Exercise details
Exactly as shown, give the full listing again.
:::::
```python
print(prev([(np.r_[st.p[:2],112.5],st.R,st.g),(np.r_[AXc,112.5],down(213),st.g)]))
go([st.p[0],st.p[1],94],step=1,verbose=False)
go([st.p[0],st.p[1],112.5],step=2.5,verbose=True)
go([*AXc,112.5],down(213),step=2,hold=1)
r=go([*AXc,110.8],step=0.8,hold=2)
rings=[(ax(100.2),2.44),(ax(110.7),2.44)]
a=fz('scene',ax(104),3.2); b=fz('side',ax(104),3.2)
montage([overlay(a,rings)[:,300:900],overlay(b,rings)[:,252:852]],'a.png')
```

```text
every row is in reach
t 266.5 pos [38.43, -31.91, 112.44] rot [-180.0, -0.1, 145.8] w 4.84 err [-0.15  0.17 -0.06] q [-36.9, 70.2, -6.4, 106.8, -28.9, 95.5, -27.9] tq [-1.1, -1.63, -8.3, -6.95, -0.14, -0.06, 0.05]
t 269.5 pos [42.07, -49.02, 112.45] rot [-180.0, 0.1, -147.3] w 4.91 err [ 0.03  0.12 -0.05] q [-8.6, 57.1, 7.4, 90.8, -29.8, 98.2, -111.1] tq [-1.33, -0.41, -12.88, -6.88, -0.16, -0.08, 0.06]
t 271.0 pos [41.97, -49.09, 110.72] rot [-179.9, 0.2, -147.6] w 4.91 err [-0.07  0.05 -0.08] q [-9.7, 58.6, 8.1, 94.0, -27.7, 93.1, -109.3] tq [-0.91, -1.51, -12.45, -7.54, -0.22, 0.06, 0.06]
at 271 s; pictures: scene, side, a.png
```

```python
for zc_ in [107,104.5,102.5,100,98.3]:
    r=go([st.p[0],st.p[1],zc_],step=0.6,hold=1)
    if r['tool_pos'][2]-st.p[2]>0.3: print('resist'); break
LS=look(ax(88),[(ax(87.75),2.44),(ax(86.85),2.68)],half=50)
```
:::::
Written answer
```python
print(prev([(np.r_[st.p[:2],112.5],st.R,st.g),(np.r_[AXc,112.5],down(213),st.g)]))
go([st.p[0],st.p[1],94],step=1,verbose=False)
go([st.p[0],st.p[1],112.5],step=2.5,verbose=True)
go([*AXc,112.5],down(213),step=2,hold=1)
r=go([*AXc,110.8],step=0.8,hold=2)
rings=[(ax(100.2),2.44),(ax(110.7),2.44)]
a=fz('scene',ax(104),3.2); b=fz('side',ax(104),3.2)
montage([overlay(a,rings)[:,300:900],overlay(b,rings)[:,252:852]],'a.png')
```

```text
every row is in reach
t 266.5 pos [38.43, -31.91, 112.44] rot [-180.0, -0.1, 145.8] w 4.84 err [-0.15  0.17 -0.06] q [-36.9, 70.2, -6.4, 106.8, -28.9, 95.5, -27.9] tq [-1.1, -1.63, -8.3, -6.95, -0.14, -0.06, 0.05]
t 269.5 pos [42.07, -49.02, 112.45] rot [-180.0, 0.1, -147.3] w 4.91 err [ 0.03  0.12 -0.05] q [-8.6, 57.1, 7.4, 90.8, -29.8, 98.2, -111.1] tq [-1.33, -0.41, -12.88, -6.88, -0.16, -0.08, 0.06]
t 271.0 pos [41.97, -49.09, 110.72] rot [-179.9, 0.2, -147.6] w 4.91 err [-0.07  0.05 -0.08] q [-9.7, 58.6, 8.1, 94.0, -27.7, 93.1, -109.3] tq [-0.91, -1.51, -12.45, -7.54, -0.22, 0.06, 0.06]
at 271 s; pictures: scene, side, a.png
```

```python
for zc_ in [107,104.5,102.5,100,98.3]:
    r=go([st.p[0],st.p[1],zc_],step=0.6,hold=1)
    if r['tool_pos'][2]-st.p[2]>0.3: print('resist'); break
LS=look(ax(88),[(ax(87.75),2.44),(ax(86.85),2.68)],half=50)
```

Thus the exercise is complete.